If I have n runners on a circular tracks at different speeds $s_i$, will they always meet up arbitrarily close together in a group?

So does there always exist a time t such that
$$\forall i,\varepsilon>0 ,\exists t: [t\cdot s_i]<\varepsilon$$
where the bracket denote the fractional (non-integer) part.

And if that time always exists, what is the combination of runner speeds such that it takes them longest time to meet up again?

2. Nov 14, 2009

### ramsey2879

Lets make this into a simple problem using whole numbers to specify the number of revolutions per minute A1,A2,A3,...A(n) all "n" whole numbers being coprime to each other. If they all start up on the same radius, at a time t they will indeed all be radially aligned again. Can you prove this?

3. Nov 14, 2009

### Gerenuk

All rationals is easy to prove I guess, so I'm more worried about algebraic independent numbers (if thats the correct term). And it's easy to show that 3 runners will meet.
But I'm not sure about more of them, since it might take so long before this 3 group meets the 4th runner, so that the 3 group might split by that time.
I found http://eom.springer.de/k/k055910.htm but that doesn't help either?

4. Nov 15, 2009

### dodo

Here is my take on the problem. I hope I'm not wrong bigtime. : ) -- Edit P.S.: oh well, this was the "easy" part that Gerenuk referred to.

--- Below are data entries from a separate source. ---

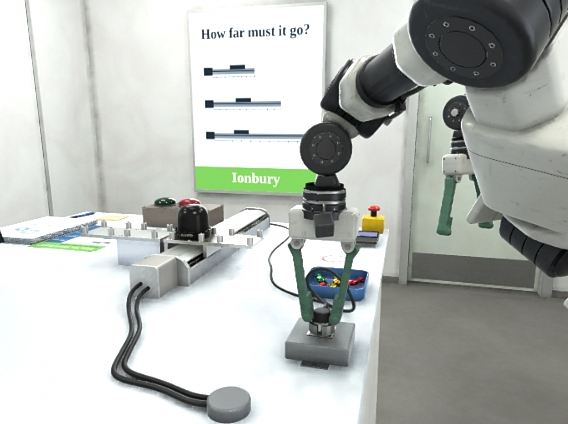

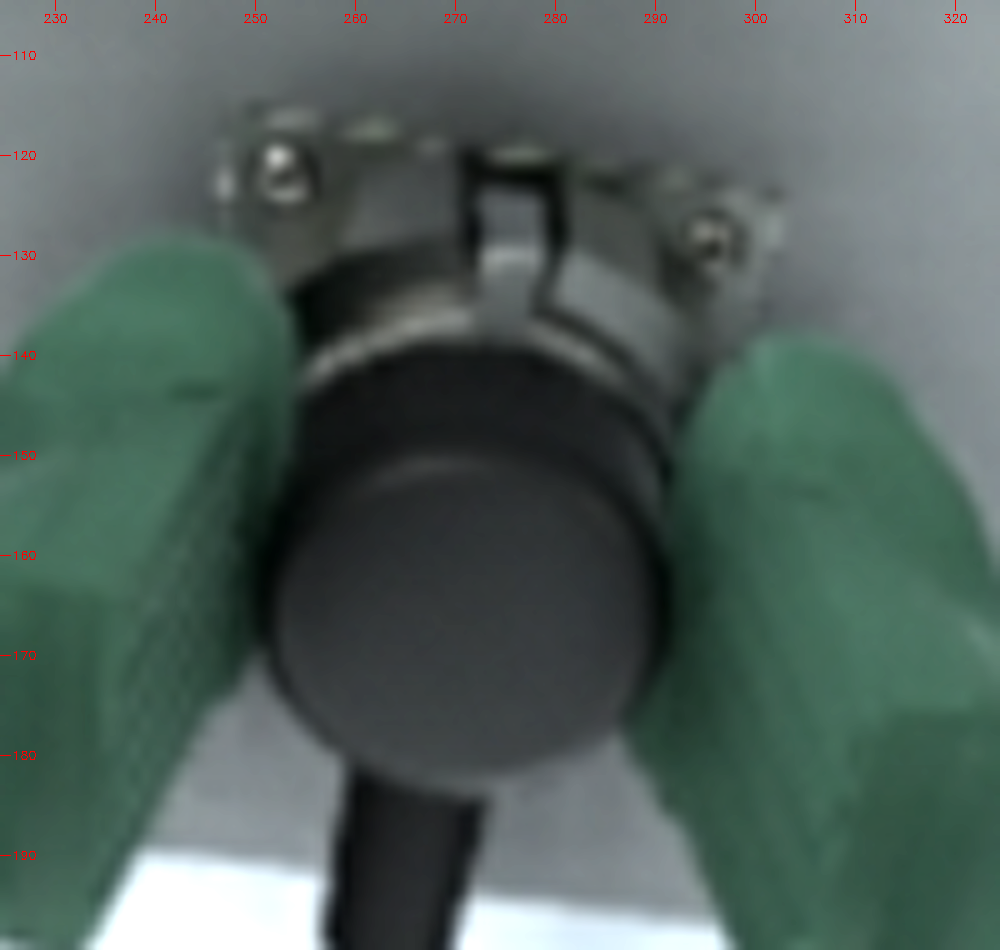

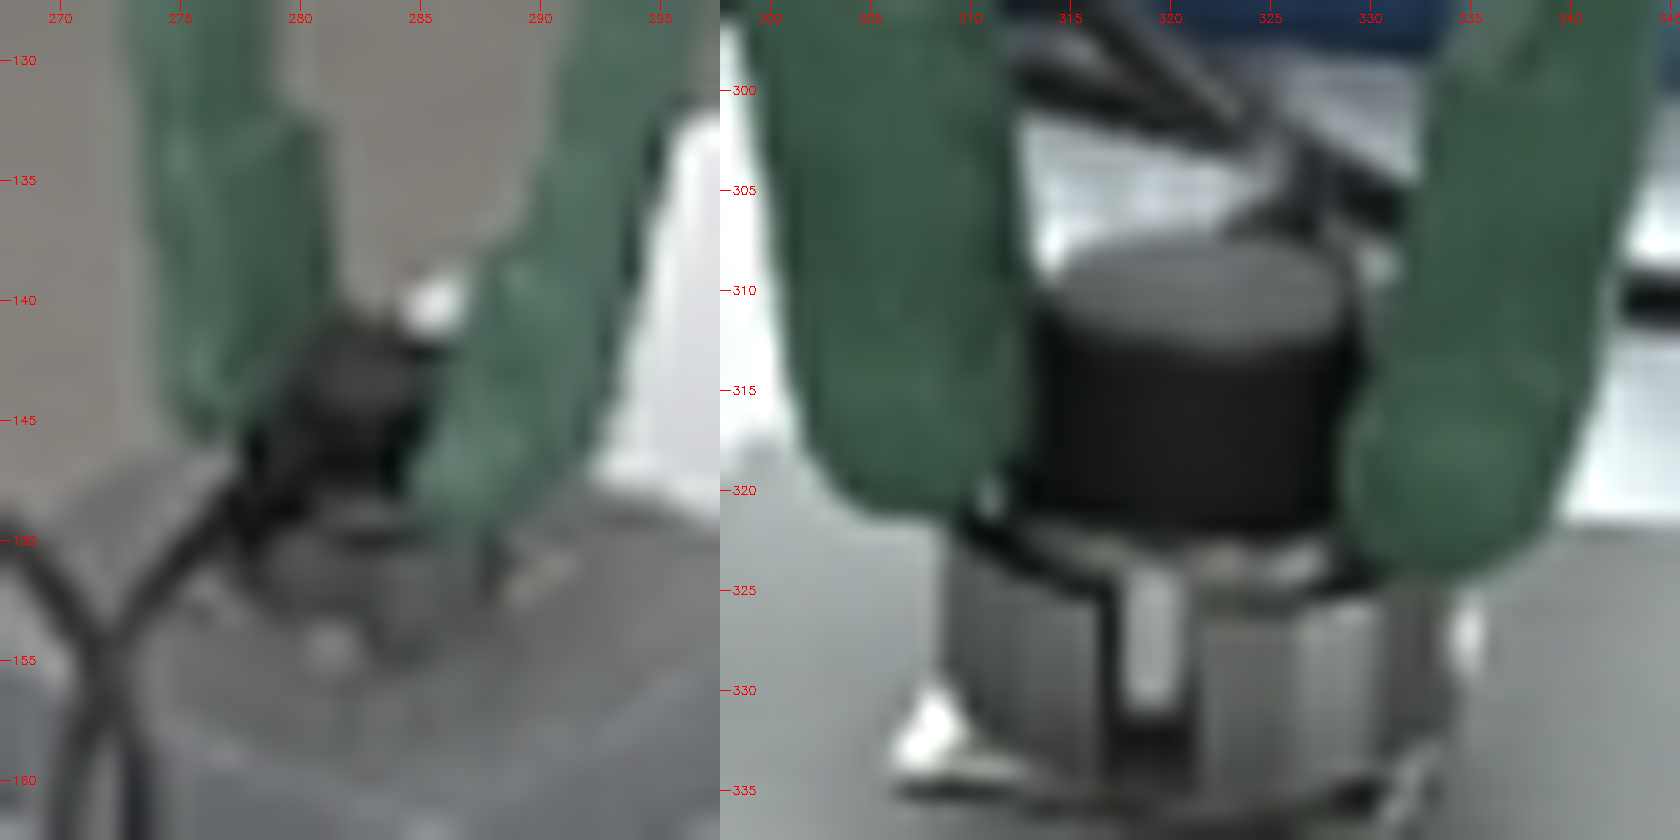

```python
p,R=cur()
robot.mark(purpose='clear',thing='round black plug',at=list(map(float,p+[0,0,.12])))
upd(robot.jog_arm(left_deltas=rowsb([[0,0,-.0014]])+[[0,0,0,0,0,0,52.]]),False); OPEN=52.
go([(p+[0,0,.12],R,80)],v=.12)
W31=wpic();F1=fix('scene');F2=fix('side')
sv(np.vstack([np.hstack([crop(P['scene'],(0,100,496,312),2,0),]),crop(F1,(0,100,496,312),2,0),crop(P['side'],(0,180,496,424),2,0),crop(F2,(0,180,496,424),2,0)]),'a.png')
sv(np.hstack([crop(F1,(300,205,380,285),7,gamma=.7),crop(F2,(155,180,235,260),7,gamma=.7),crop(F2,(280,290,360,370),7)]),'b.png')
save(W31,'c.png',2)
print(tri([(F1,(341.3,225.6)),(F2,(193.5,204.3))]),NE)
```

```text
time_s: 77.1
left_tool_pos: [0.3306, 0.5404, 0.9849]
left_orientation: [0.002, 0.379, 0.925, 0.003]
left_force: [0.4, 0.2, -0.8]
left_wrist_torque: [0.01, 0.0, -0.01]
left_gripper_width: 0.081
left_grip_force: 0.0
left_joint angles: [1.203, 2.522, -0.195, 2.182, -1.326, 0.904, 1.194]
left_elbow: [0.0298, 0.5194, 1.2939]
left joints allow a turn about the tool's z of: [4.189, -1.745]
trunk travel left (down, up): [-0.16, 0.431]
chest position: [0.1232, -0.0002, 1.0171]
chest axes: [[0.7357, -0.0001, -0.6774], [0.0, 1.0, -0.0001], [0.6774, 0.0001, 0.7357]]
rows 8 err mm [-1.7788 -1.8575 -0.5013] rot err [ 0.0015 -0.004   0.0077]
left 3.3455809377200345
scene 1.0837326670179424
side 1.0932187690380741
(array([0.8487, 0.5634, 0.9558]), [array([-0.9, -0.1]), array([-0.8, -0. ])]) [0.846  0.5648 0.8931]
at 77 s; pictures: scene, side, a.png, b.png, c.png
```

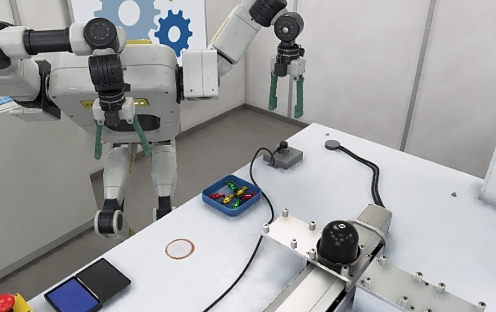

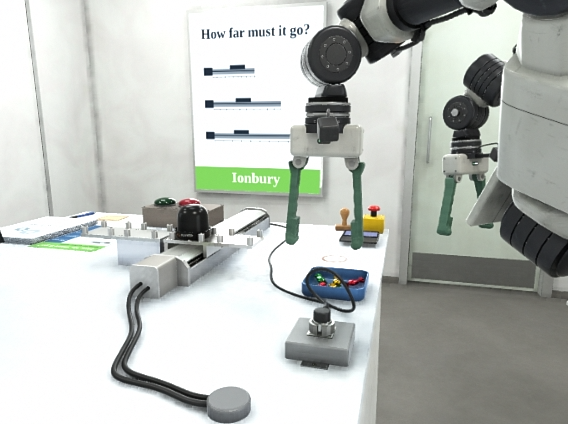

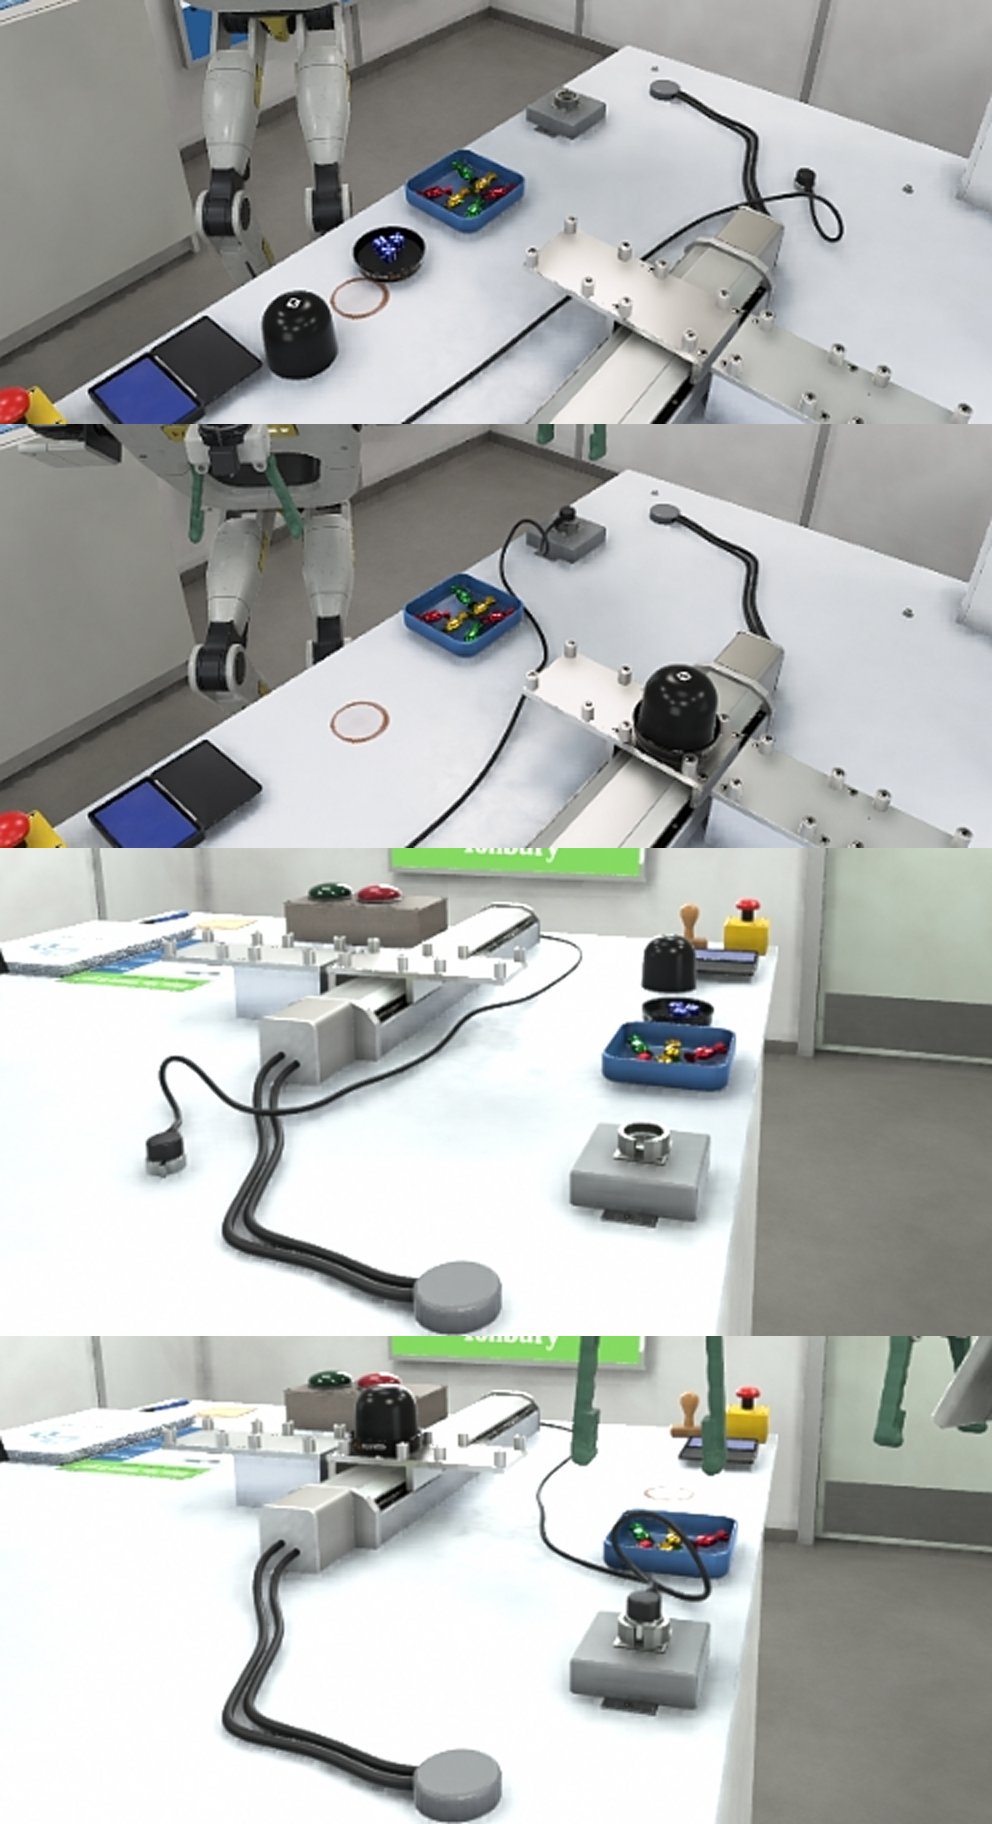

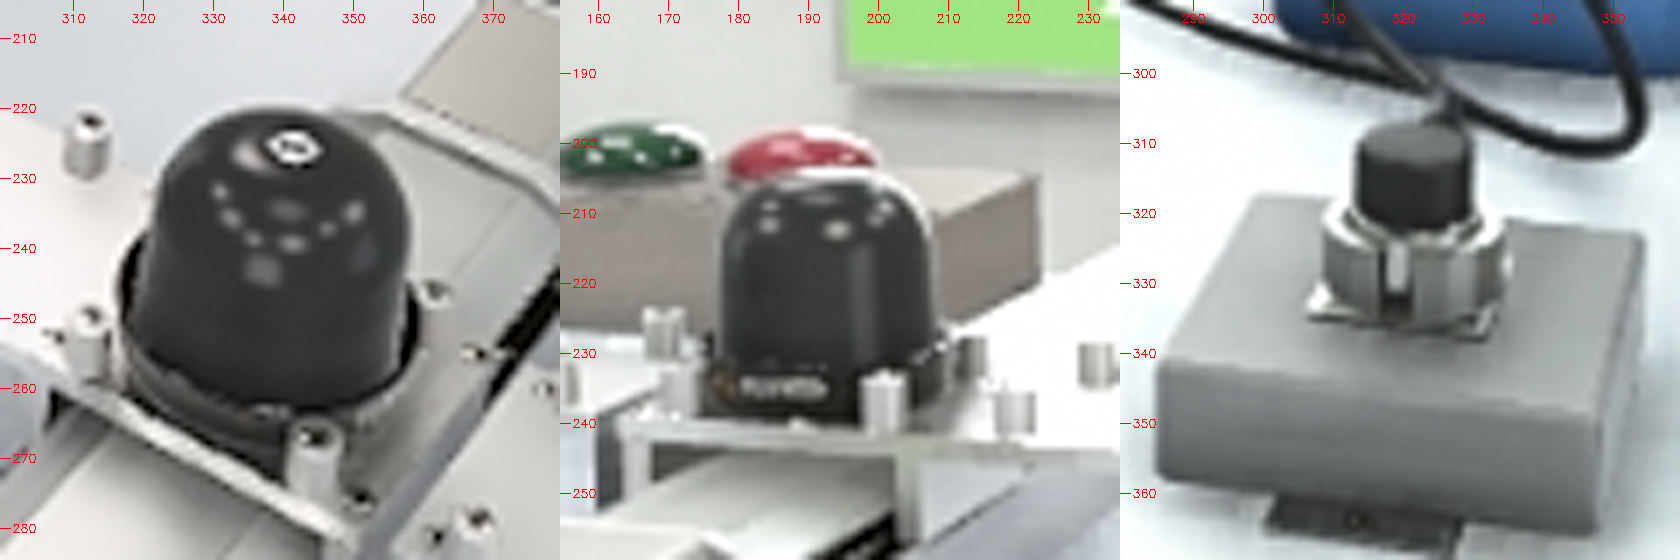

Let $T_i = 2 \pi R / s_i$ be the period (time to complete one revolution) of each runner.

Then you look for positive integers $n_i$, such that all $n_i T_i$ are equal.

Since some $T_i$ can be rational and some irrational, this won't be generally possible. But you can always find rational approximations to your $T_i$ (f.i. by a bisection method), as close to the originals as you wish.

So assume now that all $T_i$ are expressed as the reduced fraction $a_i / b_i$, with $a_i, b_i$ coprime integers.

Let $L$ be the least common multiple of all $b_i$. The integer $c_i = a_i L / b_i$ is the numerator of each fraction, when expressed with $L$ as the (common) denominator. Let $C$ be the lcm of all $c_i$; now each $n_i$ will be $C / c_i$. As we have taken the least common multiple on each step, there are no smaller integers satisfying this condition.

5. Nov 15, 2009

### Gerenuk

As you noticed there is a tricky part

The rational approximation might need such long times to meet up, so that the small deviation from rationals isn't small anymore.

6. Nov 15, 2009

### Gerenuk

Oh, I was wrong. That guy Kronecker did actually prove it and the link I mentioned contains the statement.

7. Nov 16, 2009

### dodo

I am pretty much lost in that topology link, but I do think there is a problem with my argument. Looking for an *exact* match after n_i revolutions each, given rational approximations of the periods, is exceptionally impractical. What you were asking is if the runners *approximately* meet after some revolutions, which is a completely different question. My apologies for the pointless ornamentation. : )

8. Nov 16, 2009

### Gerenuk

Your result for rational numbers solves the problem. An exact match is of course also an approximate match.
Yet, for irrational numbers this proof doesn't work. In the problem I pose I'm looking for an "arbitrary close" match (not exact though), but it's not that trivial to show that this occurs. You can of course approximate all number by rational, but this still existing little deviation might be blown up, once the number is multiplied by a large number of revolutions.

9. Nov 16, 2009

### dodo

Not really. Two runners with periods 333/1000 and 667/1000 will meet at 222111 turns of the first, while what you probably wanted to know is that they nearly meet every other turn at the beginning.

(Edit: sorry, I meant 667 turns of the first, not 222111. But you get the idea.)

10. Nov 16, 2009

### Gerenuk

You were right in the first place with your derivation.
I actually have "no time" limit. I wanted to know if they ever meet within any given distance.